Tugsan Egemen Bilgin, Handan Birbicer, Zeliha Ozer, Nurcan Doruk, Ekrem Tok, Ugur Oral

Med Sci Monit 2010; 16(7): CR336-341

ID: 880929

Background:    Postoperative nausea and vomiting (PONV) are some of the most-common and undesirable adverse effects after surgery performed under general anesthesia. We investigated the prophylactic value of dexamethasone as an alternate to ondansetron or metoclopramide to prevent PONV after gynecologic surgery.
    Material/Methods:    One hundred sixty ASA I-II patients scheduled for elective gynecologic surgery were enrolled.

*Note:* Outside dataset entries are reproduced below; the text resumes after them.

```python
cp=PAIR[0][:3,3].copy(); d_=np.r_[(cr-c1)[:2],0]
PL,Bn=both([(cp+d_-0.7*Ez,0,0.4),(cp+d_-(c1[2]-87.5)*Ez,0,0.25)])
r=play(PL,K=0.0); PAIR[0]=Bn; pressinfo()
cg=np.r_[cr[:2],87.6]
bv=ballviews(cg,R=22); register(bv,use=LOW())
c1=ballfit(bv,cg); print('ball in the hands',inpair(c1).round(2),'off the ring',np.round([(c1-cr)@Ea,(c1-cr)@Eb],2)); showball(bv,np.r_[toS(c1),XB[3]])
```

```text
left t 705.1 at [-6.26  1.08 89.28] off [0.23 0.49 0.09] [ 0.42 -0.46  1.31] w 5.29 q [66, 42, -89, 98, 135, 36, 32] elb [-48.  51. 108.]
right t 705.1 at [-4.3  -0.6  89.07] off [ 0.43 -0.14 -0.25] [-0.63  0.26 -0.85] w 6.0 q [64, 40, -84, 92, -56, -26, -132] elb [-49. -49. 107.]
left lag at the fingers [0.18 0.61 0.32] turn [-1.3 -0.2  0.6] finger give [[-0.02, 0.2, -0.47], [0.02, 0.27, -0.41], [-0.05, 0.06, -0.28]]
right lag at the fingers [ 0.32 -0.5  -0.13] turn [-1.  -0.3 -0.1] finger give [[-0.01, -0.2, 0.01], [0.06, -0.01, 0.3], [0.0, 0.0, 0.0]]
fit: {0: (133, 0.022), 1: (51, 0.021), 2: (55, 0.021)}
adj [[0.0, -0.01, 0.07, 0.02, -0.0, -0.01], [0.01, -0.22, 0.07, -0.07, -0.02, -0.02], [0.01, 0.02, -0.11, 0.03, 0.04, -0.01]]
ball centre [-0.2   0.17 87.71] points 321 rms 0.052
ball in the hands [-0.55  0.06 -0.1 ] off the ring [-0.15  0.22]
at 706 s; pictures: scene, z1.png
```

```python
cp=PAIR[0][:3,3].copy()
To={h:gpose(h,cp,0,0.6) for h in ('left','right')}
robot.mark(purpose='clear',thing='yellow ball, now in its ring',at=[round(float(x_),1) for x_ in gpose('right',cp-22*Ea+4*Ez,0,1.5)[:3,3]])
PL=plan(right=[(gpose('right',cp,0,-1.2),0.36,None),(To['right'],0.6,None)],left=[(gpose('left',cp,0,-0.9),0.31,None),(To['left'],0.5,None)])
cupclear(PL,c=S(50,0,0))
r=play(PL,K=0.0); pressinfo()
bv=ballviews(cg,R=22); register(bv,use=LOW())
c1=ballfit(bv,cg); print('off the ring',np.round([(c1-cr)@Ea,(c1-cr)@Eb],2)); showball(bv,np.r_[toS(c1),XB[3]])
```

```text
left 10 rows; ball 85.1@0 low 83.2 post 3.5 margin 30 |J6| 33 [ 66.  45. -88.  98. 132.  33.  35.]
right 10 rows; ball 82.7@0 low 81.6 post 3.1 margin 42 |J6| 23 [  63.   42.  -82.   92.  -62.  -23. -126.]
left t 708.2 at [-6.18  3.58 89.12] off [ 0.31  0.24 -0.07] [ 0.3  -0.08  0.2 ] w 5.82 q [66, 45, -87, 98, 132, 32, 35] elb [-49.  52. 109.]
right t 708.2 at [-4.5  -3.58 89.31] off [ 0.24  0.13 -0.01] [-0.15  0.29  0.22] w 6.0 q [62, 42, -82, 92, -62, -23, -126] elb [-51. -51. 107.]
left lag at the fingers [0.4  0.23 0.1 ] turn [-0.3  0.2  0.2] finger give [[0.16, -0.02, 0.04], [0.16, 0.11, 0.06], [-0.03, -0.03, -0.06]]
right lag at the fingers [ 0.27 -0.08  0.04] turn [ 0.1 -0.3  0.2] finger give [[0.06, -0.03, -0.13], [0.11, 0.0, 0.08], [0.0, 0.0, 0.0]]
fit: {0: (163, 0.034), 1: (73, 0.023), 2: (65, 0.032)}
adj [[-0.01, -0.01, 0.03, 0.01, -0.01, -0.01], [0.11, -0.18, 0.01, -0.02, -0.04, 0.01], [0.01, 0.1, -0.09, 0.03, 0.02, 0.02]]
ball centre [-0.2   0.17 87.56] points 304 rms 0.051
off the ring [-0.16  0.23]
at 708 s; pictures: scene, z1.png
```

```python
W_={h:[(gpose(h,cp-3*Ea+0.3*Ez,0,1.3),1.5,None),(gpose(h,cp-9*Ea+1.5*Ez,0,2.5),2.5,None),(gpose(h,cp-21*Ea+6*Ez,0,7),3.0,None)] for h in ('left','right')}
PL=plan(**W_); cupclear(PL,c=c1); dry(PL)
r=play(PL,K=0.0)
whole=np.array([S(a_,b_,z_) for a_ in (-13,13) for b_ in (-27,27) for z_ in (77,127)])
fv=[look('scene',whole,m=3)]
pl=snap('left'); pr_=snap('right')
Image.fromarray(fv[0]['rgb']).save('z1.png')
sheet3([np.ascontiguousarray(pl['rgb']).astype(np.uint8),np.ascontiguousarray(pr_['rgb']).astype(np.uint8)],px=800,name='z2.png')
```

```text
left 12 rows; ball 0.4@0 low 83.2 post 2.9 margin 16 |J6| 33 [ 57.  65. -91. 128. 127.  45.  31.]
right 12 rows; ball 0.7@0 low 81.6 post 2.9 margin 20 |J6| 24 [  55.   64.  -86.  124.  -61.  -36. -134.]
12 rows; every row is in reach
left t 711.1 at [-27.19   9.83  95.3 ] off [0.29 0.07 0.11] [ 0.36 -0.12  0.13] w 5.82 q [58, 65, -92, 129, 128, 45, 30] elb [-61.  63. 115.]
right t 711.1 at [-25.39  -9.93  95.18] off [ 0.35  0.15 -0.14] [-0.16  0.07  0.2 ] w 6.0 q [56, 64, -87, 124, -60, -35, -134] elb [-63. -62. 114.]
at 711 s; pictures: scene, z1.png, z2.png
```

Before induction of anesthesia, patients were randomly allocated to receive intravenously dexamethasone (8 mg) in group D, ondansetron (4 mg) in group O, metoclopramide (10 mg) in group M, and saline (2 mL) in group P. Total incidence of nausea and vomiting, rescue antiemetic requirement, pain scores, and any adverse effects were recorded at 3 observational periods (0–2 hours, 2–12 hours, and 12–24 hours).
    Results:    Total rates of PON, POV, and PONV were significantly higher in group P at 0–2 hours and 2–12 hours compared with group D, O, and M (P<.05). There was no difference in PON, POV, and PONV among D, O, and M groups. None of the groups differed in PONV in the subsequent 12–24 hours. Number of patients requiring rescue antiemetic was significantly higher in group P than the other groups at 0–2 hours (10%, 10%, 15%, and 45% in group D, O, M, and P) (P<.05).
    Conclusions:    Prophylactic IV dexamethasone 8 mg significantly reduces the incidence of PONV in gynecologic surgery. At this dosage, dexamethasone is as effective as ondansetron 4 mg and metoclopramide 10 mg, and is more-effective than placebo.